Teacher pay sales tax is back on School Board agenda

The St. Mary Parish School Board is set to decide Thursday whether to ask voters for a sales tax to increase teacher and staff pay.
A proposed 0.45% sales tax for teacher and staff pay is on the agenda for the 5 p.m. Thursday board meeting at the Central Office complex in Centerville.
The tax would raise about $4 million a year, said Chief Financial Officer Alton Perry. School Board members are likely to propose a $3,000 annual raise for teachers and a $1,500 raise for other employees. The tax would take effect in July under the timeline.
An attempt to pass a similar tax earlier this year ran into a series of political and practical obstacles before the board decided to remove the proposal from consideration.
School officials have said they need to raise salaries to remain competitive in attracting new teachers and other employees. Last year, they pointed to a 0.5% sales tax proposal for teacher pay in Lafourche Parish, which, like St. Mary, is in line to attract newly trained teachers from Nicholls State.
Lafourche also withdrew its tax proposal from consideration.
The St. Mary School Board originally passed a resolution asking voters for a 0.5% sales tax, with the proceeds going into a technology fund as well as to faculty and staff pay.
The proposal ran into opposition almost immediately from Parish President David Hanagriff and Morgan City Mayor Frank “Boo” Grizzaffi over the potential impact on St. Mary’s economy.
State Sen. Bret Allain, R-Franklin, also objected to the inclusion of the technology fund and to putting the tax on a spring ballot. Allain’s opposition was especially significant because, as chairman of the Senate Revenue and Fiscal Affairs Committee, he sits on the State Bond Commission, which must approve the call for a tax election.
Allain said he recognized the need for more teacher pay.
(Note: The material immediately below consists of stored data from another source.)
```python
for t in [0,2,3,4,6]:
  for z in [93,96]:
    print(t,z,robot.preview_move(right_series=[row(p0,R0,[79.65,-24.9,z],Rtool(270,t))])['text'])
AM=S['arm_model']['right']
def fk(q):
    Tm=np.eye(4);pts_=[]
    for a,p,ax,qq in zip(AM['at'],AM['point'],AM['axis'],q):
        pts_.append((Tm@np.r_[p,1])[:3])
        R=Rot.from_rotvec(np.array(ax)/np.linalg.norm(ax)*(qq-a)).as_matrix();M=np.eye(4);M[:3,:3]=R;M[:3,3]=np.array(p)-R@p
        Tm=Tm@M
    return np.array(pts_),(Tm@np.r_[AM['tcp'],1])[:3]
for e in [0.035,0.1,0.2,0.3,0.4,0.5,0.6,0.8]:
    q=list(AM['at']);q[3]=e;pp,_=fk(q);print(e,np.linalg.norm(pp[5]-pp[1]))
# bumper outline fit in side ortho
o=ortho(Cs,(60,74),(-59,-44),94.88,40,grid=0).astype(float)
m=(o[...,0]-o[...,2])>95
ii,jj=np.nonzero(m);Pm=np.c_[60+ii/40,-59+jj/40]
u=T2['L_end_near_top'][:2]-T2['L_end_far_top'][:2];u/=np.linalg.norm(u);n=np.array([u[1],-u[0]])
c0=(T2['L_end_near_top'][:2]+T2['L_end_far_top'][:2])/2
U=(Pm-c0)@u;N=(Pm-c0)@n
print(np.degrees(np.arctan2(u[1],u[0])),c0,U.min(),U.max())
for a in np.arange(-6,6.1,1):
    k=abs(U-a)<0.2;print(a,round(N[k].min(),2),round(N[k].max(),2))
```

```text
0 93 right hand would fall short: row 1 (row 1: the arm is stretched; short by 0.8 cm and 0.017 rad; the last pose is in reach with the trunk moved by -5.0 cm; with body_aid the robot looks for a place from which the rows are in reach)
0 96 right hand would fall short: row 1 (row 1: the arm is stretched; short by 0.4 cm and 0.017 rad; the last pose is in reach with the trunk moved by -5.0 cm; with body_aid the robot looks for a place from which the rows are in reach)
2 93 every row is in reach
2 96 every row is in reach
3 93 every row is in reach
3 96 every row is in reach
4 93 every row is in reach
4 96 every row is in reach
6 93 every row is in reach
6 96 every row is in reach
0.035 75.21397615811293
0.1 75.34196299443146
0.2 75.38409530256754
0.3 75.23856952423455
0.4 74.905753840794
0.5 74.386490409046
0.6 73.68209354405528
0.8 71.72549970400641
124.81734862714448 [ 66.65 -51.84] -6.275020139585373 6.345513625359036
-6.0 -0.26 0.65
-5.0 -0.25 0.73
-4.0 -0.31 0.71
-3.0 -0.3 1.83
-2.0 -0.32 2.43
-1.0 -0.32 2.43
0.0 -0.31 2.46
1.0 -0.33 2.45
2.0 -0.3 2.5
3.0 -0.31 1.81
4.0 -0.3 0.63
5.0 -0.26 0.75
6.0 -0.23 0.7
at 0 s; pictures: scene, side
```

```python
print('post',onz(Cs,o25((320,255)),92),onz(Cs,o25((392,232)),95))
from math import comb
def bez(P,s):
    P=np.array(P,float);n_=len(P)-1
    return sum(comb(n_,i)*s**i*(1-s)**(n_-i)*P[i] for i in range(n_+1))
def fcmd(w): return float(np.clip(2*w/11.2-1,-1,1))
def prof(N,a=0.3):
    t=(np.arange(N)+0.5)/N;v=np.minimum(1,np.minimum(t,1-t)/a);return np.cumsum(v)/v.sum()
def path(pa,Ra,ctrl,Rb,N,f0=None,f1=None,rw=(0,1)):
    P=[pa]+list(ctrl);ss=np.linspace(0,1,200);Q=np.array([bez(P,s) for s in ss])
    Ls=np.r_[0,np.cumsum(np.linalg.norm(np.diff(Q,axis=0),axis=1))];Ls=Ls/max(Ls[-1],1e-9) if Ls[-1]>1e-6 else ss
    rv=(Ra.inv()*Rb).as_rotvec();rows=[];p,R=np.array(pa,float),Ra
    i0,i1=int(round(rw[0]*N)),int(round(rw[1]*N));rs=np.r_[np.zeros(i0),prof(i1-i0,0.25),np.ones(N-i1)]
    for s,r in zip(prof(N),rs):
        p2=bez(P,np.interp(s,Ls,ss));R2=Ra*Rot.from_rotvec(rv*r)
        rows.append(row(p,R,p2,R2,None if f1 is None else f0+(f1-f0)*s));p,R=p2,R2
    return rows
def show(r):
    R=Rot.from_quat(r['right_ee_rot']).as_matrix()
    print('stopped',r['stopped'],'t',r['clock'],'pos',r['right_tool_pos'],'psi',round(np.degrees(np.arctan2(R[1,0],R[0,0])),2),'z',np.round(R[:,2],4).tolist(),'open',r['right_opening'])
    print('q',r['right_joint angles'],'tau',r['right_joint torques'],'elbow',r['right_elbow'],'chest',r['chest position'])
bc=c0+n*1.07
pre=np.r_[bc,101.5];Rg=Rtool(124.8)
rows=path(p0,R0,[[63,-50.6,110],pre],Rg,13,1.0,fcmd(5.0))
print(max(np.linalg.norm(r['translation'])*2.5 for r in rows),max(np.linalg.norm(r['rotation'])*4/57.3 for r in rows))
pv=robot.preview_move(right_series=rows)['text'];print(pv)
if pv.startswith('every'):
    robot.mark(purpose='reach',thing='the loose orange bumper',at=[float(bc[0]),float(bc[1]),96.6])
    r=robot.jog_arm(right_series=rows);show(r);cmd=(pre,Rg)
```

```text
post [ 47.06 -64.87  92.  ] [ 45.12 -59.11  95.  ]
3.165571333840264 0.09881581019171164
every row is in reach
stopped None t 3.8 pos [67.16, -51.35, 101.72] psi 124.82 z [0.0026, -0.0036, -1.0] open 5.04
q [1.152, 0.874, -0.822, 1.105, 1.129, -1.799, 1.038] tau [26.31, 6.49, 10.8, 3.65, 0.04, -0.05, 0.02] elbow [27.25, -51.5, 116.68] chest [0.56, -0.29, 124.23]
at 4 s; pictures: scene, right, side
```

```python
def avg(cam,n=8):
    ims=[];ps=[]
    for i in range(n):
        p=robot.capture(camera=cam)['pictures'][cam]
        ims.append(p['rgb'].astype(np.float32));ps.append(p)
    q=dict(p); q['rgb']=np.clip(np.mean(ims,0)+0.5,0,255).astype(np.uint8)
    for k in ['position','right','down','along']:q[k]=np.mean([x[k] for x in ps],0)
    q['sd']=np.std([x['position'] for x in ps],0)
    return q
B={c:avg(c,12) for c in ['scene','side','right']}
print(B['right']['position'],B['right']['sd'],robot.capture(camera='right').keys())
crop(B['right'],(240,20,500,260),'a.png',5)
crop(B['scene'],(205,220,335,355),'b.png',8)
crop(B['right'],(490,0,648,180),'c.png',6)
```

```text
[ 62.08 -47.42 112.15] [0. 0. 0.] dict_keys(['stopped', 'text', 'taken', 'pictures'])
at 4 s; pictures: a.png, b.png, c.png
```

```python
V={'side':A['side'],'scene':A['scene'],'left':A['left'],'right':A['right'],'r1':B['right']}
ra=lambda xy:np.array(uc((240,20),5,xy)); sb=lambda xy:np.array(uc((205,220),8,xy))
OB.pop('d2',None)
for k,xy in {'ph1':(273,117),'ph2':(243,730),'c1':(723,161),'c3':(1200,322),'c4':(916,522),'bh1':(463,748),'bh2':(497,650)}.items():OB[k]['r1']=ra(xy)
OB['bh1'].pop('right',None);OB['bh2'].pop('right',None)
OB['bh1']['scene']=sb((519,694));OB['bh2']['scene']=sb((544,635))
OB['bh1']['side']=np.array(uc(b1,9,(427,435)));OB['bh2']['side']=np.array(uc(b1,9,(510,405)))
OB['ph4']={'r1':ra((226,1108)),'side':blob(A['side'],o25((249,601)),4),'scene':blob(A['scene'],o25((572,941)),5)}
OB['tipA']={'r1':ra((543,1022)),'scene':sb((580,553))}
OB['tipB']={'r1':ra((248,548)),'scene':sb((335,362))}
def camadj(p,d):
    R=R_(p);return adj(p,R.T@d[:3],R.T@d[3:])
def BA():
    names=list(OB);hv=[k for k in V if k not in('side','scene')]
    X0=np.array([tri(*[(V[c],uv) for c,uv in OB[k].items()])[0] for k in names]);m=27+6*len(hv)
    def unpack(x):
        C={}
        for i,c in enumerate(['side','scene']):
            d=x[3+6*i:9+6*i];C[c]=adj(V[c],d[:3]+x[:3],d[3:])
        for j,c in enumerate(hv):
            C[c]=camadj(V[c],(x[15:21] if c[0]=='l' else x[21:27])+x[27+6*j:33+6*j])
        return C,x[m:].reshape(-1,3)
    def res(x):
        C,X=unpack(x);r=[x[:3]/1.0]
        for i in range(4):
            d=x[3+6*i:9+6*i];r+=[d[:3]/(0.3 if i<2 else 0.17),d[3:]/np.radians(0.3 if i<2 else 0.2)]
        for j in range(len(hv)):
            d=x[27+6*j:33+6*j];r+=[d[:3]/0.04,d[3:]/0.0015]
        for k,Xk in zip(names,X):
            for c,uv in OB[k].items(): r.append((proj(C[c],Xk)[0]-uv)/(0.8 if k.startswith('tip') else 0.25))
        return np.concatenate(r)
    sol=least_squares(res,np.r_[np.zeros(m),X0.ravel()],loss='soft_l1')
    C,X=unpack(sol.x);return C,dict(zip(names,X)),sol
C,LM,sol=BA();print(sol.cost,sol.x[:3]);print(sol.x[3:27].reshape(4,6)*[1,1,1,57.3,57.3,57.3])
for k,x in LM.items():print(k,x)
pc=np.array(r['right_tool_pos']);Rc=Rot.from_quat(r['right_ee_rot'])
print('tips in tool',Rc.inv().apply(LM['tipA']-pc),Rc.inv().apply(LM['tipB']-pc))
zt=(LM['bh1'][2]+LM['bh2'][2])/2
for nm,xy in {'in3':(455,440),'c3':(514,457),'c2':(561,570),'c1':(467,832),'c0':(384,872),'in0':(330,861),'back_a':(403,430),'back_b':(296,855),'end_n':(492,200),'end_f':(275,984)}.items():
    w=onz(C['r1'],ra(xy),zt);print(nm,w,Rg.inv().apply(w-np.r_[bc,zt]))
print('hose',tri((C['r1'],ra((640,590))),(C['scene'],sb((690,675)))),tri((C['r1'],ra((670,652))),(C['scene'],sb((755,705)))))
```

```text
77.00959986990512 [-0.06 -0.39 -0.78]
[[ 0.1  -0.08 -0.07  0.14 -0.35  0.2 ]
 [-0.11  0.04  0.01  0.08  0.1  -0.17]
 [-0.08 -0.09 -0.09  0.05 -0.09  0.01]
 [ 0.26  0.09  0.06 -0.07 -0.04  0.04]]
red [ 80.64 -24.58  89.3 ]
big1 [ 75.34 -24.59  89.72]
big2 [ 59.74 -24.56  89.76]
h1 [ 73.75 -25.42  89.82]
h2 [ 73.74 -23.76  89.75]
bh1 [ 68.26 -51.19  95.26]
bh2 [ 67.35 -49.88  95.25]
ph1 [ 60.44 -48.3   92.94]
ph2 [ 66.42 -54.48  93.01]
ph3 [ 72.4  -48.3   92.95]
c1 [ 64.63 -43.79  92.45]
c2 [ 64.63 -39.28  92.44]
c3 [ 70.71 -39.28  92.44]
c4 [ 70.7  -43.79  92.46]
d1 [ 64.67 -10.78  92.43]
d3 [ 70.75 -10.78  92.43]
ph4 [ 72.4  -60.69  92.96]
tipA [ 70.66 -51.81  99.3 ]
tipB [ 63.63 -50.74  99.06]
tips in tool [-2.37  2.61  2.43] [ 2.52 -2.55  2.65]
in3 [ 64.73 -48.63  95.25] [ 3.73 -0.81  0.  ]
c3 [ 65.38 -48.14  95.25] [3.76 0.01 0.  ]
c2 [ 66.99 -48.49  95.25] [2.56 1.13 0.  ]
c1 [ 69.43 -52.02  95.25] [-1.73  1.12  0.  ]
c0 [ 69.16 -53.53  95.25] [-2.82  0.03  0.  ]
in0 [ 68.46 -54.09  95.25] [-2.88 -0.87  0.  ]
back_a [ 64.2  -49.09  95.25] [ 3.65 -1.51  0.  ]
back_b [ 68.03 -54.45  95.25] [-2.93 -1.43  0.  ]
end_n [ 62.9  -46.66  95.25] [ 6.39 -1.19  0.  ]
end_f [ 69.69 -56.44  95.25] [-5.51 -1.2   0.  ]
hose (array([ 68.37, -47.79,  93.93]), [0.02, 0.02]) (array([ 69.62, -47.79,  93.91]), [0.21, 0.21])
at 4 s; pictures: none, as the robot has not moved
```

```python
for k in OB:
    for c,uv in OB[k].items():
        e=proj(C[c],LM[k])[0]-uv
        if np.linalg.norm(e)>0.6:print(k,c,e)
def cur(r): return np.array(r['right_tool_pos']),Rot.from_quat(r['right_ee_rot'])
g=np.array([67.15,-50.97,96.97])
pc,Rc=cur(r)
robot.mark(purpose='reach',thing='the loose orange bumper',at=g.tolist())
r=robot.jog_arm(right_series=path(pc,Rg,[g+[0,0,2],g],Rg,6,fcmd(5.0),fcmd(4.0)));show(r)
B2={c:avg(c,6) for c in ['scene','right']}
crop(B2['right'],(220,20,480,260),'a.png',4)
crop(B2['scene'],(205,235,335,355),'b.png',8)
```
But if the technology fund was included, he said, he’d insist on a Nov. 3 election, when turnout would be higher.
The board eventually removed the technology fund from the dedication and reduced the proposed tax to 0.45%. On the second try, the Bond Commission approved the call for the 0.45% tax.
The ballot language developed by the Secretary of State’s Office didn’t match what the board intended. That and the COVID-19 pandemic led the board to remove the tax from consideration by voters.
Allain doesn’t seem inclined to be more supportive of the proposed tax increase this time around.
At a St. Mary Chamber luncheon last week, Allain said he believes teachers deserve more pay. But the timing is bad, he said.
“We’re hurting,” Allain said after the luncheon. “If you add an additional burden, we’ll be hurting more.”